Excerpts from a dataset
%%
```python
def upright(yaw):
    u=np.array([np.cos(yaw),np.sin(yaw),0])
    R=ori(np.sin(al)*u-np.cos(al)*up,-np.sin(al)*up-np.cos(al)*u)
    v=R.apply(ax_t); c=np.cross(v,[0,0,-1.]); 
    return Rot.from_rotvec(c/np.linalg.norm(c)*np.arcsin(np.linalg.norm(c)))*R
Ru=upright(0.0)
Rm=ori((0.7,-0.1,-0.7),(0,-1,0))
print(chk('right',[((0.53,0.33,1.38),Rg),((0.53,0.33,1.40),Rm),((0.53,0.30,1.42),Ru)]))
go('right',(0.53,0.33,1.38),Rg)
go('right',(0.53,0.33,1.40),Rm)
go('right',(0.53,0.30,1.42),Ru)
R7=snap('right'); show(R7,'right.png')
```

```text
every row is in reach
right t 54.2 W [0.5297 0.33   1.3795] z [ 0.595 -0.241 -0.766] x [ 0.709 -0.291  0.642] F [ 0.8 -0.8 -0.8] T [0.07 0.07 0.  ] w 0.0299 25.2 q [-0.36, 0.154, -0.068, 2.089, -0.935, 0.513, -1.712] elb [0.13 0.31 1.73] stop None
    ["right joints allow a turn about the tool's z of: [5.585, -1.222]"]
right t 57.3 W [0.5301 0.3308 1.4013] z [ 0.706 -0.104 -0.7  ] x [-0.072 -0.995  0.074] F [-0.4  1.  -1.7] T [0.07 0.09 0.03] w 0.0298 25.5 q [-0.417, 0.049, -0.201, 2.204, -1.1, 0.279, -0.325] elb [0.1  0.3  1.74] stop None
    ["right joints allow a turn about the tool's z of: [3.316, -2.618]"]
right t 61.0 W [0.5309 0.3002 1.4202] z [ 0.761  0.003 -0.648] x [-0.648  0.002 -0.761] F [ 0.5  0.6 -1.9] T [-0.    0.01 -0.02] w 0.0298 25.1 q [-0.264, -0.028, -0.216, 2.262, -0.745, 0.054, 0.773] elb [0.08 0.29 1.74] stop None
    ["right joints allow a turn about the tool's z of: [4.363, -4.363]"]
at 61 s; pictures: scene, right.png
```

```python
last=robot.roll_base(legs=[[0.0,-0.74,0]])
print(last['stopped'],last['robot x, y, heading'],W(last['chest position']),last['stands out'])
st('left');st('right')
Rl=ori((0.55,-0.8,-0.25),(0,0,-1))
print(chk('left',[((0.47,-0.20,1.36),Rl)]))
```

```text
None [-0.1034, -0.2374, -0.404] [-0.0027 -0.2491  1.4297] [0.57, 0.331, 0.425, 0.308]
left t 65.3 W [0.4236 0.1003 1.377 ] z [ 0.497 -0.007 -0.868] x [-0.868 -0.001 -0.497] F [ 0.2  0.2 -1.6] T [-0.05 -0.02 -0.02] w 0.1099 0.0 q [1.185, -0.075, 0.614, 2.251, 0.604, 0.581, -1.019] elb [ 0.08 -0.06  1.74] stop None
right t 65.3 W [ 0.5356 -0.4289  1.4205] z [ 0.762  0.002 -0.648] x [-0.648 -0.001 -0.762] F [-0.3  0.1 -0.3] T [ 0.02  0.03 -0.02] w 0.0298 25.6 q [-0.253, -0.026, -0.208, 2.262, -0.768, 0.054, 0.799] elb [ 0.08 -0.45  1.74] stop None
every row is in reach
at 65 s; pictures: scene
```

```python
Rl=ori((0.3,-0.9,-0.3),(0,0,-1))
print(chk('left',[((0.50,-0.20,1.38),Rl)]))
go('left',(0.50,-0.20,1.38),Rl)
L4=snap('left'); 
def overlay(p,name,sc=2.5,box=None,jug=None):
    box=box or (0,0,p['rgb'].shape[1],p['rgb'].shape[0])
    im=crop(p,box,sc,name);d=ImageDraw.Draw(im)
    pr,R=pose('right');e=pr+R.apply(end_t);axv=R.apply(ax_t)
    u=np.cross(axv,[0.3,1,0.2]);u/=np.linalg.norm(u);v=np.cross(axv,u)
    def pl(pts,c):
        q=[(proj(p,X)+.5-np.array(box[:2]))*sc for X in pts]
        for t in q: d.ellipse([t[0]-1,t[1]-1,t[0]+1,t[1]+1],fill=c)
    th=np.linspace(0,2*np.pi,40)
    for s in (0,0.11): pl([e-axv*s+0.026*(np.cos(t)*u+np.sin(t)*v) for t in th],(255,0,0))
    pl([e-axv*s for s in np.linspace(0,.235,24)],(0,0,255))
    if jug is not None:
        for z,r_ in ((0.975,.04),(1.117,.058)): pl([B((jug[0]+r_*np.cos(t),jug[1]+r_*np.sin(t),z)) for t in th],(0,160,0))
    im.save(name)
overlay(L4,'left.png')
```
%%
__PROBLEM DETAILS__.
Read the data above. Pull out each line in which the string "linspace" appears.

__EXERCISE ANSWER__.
    th=np.linspace(0,2*np.pi,40)
    pl([e-axv*s for s in np.linspace(0,.235,24)],(0,0,255))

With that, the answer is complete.